Go to contents

[オピニオン]尹昶重の「無念な流刑」

Posted June. 08, 2016 07:23,   

Updated June. 08, 2016 07:37

한국어

「家内が結婚した。これがすべてだ。…僕の人生はめちゃくちゃになった」。パク・ヒョンウクの長編小説「妻が結婚した」の書き出しだ。ところが、このように始まる文も出ている。「妻が凄惨に崩れ落ちた。わずか5日間で」。小説のような緊迫感を呼び起こす。尹昶重(ユン・チャンジュン)元大統領府報道官が7日、「尹昶重のコラム世界」に掲載した文の最初の行だ。2012年12月、朴槿恵(パク・クンヘ)次期大統領の報道官となったことで、ブログを中止していた彼が、ネット上での書き込みを再開した。

◆尹昶重は2013年5月、朴大統領の初の海外歴訪国だった米国で、女性インターンへのセクハラ疑惑で逃げるかのように途中帰国後、職権免職となった。当時、米紙ニューヨークタイムスは彼に関する記事を3回も掲載するほど、にぎやかに国に大恥をかかせた。朴大統領の訪米成果が何かは分からなくても、尹元報道官のみっともない行動は、事細かく知られたほどだ。その後、彼は自宅に閉じこもって自ら幽閉でもするかのように暮らした。
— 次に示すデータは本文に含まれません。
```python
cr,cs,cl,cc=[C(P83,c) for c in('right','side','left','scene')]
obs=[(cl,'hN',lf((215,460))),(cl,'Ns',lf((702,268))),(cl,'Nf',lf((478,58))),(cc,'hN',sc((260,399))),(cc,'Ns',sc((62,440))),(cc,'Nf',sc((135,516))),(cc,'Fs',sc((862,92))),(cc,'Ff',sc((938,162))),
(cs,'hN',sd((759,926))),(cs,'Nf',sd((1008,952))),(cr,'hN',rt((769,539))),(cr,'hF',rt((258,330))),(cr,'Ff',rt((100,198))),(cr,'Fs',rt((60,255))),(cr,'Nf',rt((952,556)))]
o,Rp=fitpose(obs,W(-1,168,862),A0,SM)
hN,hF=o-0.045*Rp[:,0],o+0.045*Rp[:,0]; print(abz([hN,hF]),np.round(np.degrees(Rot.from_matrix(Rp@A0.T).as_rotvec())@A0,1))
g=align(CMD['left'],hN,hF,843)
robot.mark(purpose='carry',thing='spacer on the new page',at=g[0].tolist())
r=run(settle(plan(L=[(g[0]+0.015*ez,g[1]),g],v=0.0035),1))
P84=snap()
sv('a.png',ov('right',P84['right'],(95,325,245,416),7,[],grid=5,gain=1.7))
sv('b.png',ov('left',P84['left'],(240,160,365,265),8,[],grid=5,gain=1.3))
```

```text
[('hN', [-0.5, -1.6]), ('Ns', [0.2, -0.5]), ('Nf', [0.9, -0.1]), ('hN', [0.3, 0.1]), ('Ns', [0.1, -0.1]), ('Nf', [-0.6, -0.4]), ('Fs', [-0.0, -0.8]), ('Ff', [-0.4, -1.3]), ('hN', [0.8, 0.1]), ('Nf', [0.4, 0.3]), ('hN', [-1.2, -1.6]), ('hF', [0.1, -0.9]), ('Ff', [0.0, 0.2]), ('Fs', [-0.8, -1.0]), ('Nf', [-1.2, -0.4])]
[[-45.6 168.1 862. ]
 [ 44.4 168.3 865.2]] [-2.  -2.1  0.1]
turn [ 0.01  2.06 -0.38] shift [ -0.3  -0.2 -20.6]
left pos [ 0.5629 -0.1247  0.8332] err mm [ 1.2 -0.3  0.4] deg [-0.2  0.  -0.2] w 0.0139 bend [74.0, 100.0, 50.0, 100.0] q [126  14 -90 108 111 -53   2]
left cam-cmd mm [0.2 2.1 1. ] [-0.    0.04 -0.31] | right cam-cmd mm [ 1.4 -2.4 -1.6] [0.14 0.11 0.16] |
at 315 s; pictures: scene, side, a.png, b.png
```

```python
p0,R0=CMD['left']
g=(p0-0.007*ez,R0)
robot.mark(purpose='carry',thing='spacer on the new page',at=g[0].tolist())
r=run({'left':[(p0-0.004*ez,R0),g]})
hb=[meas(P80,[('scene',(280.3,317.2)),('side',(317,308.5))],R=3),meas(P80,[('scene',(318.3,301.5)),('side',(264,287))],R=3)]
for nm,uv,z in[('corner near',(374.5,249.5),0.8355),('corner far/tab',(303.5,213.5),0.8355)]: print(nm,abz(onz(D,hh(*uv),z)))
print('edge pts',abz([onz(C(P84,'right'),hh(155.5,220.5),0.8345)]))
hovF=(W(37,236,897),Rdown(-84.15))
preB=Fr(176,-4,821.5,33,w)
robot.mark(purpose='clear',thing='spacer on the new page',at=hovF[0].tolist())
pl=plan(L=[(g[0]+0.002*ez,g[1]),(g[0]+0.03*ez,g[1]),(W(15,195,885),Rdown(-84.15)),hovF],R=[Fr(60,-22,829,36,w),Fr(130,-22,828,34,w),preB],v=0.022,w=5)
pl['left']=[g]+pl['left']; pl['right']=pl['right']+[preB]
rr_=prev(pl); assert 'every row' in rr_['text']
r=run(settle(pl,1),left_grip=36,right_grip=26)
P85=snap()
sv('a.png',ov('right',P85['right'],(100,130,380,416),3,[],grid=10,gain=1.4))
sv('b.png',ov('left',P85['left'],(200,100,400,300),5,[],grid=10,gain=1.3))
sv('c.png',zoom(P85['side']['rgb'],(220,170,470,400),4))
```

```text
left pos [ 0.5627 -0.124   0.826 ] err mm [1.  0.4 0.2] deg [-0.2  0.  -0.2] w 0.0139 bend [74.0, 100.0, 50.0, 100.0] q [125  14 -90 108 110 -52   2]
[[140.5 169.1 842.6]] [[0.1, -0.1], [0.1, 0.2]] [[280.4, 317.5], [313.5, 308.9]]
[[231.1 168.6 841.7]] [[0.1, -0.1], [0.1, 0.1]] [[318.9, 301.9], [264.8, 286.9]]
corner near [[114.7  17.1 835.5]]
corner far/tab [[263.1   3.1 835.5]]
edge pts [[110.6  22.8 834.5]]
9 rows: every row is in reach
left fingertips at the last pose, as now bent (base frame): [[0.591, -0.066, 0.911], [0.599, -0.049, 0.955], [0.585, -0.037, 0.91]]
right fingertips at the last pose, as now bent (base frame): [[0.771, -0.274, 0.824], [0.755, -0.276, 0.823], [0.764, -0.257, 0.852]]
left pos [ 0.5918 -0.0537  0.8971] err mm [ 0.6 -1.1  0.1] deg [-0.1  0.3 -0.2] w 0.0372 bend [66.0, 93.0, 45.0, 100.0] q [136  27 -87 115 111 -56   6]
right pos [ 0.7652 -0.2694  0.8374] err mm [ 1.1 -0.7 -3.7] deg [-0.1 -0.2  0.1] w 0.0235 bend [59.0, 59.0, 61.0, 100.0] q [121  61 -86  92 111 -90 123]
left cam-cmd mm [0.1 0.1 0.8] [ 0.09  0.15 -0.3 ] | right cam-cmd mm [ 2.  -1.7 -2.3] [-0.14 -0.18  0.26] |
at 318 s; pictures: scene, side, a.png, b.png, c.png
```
◆当時、与党セヌリ党の朴敏植(パク・ミンシク)議員は、「新政府初期に多くの国民から叱責を受けたのは、人事失敗だった」と言い、「尹昶重何かのような人を起用したために批判を受けた」と嘆いた。いざ、尹昶重は、公訴時効である3年が過ぎても米検察が自分を起訴しなかったのは、罪がないからだと主張し、「人生こそ、物事は必ず正しきに帰することを痛感する」と語った。韓米関係を考慮して、不起訴となったという背景には触れなかったのはもちろんだ。あれほど堂々とできたなら、なぜ、もっと早く世の中に出てこなかったのか。

◆尹昶重は記者→盧泰愚(ノ・テウ)政権下の大統領府行政官→記者→李会昌(イ・フェチャン)候補のメディア担当補佐役→論説委員→テレビ報道番組のコメンテーター→大統領府報道官へと変身を繰り返した。今は、自分の存在理由は文を書くことであり、死ぬ前に恨みを晴らす公正な記録を残したいと、文のタイトルを「私の魂の傷跡、尹昶重の自伝的エッセイ」と名付けた。最初のエピソードで、彼は3年間罪なしに流刑をさせられた被害者と描いている。「大韓民国の言論やその言論の後ろに隠れている陰湿な勢力がコラボ(共同作業)した人民裁判、世論裁判、人格殺人!」と批判した彼の記録が、果たして客観的かどうか疑問だ。